What a perfectly blatant masquerade. The city was rising from the earth, steel beams and guy wire and cinder block assembling right before their human eyes. Growing bold and hard and reaching for the sky, always bigger, bigger. How could everyone be so easily fooled?

Forget it, Elise. Maybe it reads minds. And you don't want to let it know what you're up to. You can keep a secret as well as it can.

She turned her gaze down to the tips of her shoes. There, just like a good city dweller is supposed to do. Count the cracks. Blend in. Be small.

Ignore the window front of the adult bookstore you pass. Don't see the leather whips, the rude plastic rods that gleam like eager rockets, the burlesque mockery of human flesh displayed on the placards. And the next window, plywooded and barred like an abandoned prison, "Liquor" hand-painted in dull green letters across the dented steel door beside it.

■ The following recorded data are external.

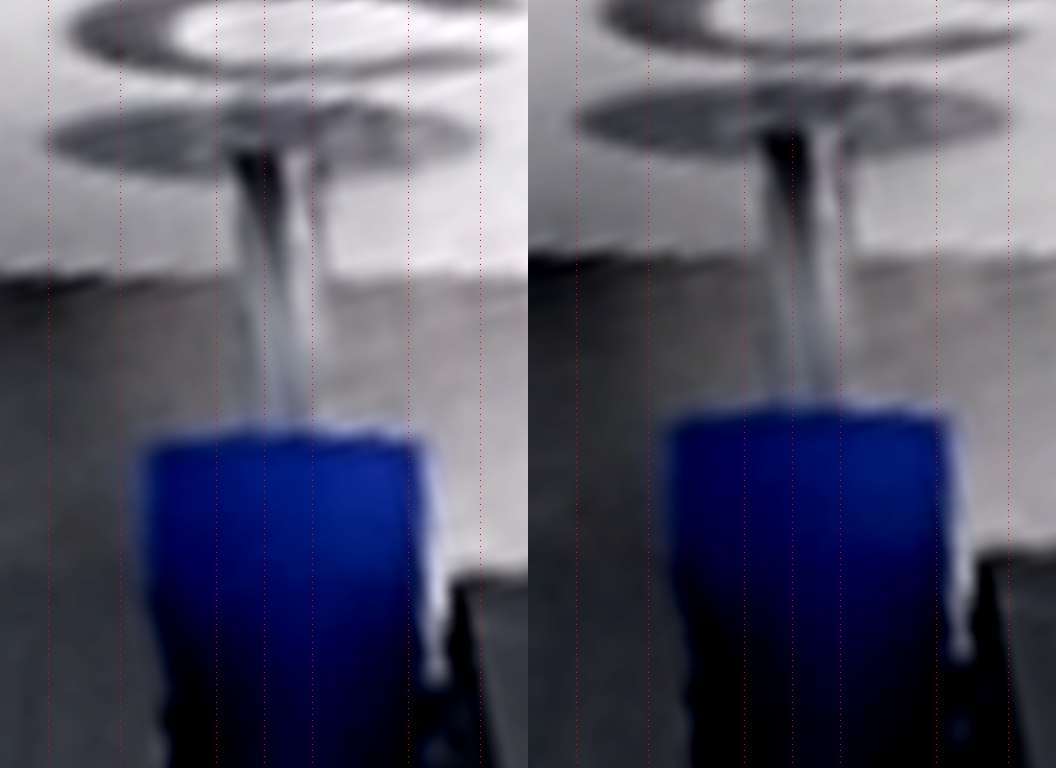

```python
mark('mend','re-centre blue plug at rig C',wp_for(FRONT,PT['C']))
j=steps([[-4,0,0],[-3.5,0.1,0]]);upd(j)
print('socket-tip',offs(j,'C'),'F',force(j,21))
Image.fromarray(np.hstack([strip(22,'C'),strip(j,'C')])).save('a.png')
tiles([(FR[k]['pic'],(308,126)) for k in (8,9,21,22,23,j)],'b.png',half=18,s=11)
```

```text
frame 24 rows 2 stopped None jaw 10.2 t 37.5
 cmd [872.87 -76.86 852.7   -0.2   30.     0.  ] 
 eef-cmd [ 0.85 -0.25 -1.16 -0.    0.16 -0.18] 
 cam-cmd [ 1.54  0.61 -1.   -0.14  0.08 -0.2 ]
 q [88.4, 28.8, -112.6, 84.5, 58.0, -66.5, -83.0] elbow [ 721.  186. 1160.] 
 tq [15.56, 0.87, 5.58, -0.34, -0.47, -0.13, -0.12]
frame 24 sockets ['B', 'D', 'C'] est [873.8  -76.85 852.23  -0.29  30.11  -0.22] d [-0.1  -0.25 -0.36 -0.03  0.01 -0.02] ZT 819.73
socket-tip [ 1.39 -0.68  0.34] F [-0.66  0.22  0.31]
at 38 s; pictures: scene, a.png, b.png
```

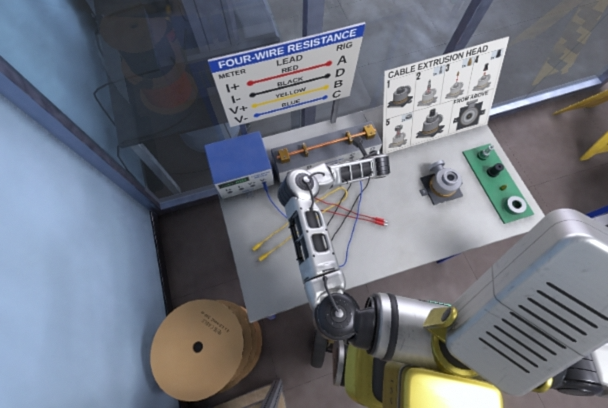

All to keep us drugged, dazed with easy pleasure. Elise knew. If it let us have our little amusements, then we wouldn't flee. We'd stay and graze on lust and drunkenness, growing fat and sleepy and tired and dull.

She flicked her eyes to the sky overhead, ignoring the sharp spears of the building-tops, with their antennae for ears. The low red haze meant that night was falling. The city constantly exhaled smog, so thick now that the sun barely peeped down onto the atrocities that were committed under its yellow eye. Even from the vigilant universe, the city kept its secrets.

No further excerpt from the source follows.